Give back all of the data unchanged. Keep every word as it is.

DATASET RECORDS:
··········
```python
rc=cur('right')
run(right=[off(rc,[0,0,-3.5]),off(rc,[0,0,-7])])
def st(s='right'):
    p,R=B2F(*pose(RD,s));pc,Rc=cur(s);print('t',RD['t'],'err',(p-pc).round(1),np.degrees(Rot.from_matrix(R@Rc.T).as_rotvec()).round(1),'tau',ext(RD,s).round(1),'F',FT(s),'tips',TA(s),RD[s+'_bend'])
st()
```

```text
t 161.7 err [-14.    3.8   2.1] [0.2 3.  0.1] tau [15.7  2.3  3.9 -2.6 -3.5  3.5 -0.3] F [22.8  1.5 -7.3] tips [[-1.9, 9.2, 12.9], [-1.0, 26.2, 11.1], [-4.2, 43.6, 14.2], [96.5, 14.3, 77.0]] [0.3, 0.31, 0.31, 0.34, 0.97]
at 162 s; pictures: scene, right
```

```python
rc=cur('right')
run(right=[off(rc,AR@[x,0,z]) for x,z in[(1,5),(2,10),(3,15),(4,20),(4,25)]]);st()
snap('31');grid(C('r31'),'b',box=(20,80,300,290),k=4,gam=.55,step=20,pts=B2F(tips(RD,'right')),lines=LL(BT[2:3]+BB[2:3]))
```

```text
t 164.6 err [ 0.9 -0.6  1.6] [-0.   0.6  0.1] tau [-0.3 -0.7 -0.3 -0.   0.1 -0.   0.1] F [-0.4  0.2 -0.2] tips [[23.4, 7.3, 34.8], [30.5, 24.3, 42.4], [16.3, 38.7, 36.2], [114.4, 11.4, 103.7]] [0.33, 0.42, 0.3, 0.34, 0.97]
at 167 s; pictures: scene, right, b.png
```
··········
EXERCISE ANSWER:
```python
rc=cur('right')
run(right=[off(rc,[0,0,-3.5]),off(rc,[0,0,-7])])
def st(s='right'):
    p,R=B2F(*pose(RD,s));pc,Rc=cur(s);print('t',RD['t'],'err',(p-pc).round(1),np.degrees(Rot.from_matrix(R@Rc.T).as_rotvec()).round(1),'tau',ext(RD,s).round(1),'F',FT(s),'tips',TA(s),RD[s+'_bend'])
st()
```

```text
t 161.7 err [-14.    3.8   2.1] [0.2 3.  0.1] tau [15.7  2.3  3.9 -2.6 -3.5  3.5 -0.3] F [22.8  1.5 -7.3] tips [[-1.9, 9.2, 12.9], [-1.0, 26.2, 11.1], [-4.2, 43.6, 14.2], [96.5, 14.3, 77.0]] [0.3, 0.31, 0.31, 0.34, 0.97]
at 162 s; pictures: scene, right
```

```python
rc=cur('right')
run(right=[off(rc,AR@[x,0,z]) for x,z in[(1,5),(2,10),(3,15),(4,20),(4,25)]]);st()
snap('31');grid(C('r31'),'b',box=(20,80,300,290),k=4,gam=.55,step=20,pts=B2F(tips(RD,'right')),lines=LL(BT[2:3]+BB[2:3]))
```

```text
t 164.6 err [ 0.9 -0.6  1.6] [-0.   0.6  0.1] tau [-0.3 -0.7 -0.3 -0.   0.1 -0.   0.1] F [-0.4  0.2 -0.2] tips [[23.4, 7.3, 34.8], [30.5, 24.3, 42.4], [16.3, 38.7, 36.2], [114.4, 11.4, 103.7]] [0.33, 0.42, 0.3, 0.34, 0.97]
at 167 s; pictures: scene, right, b.png
```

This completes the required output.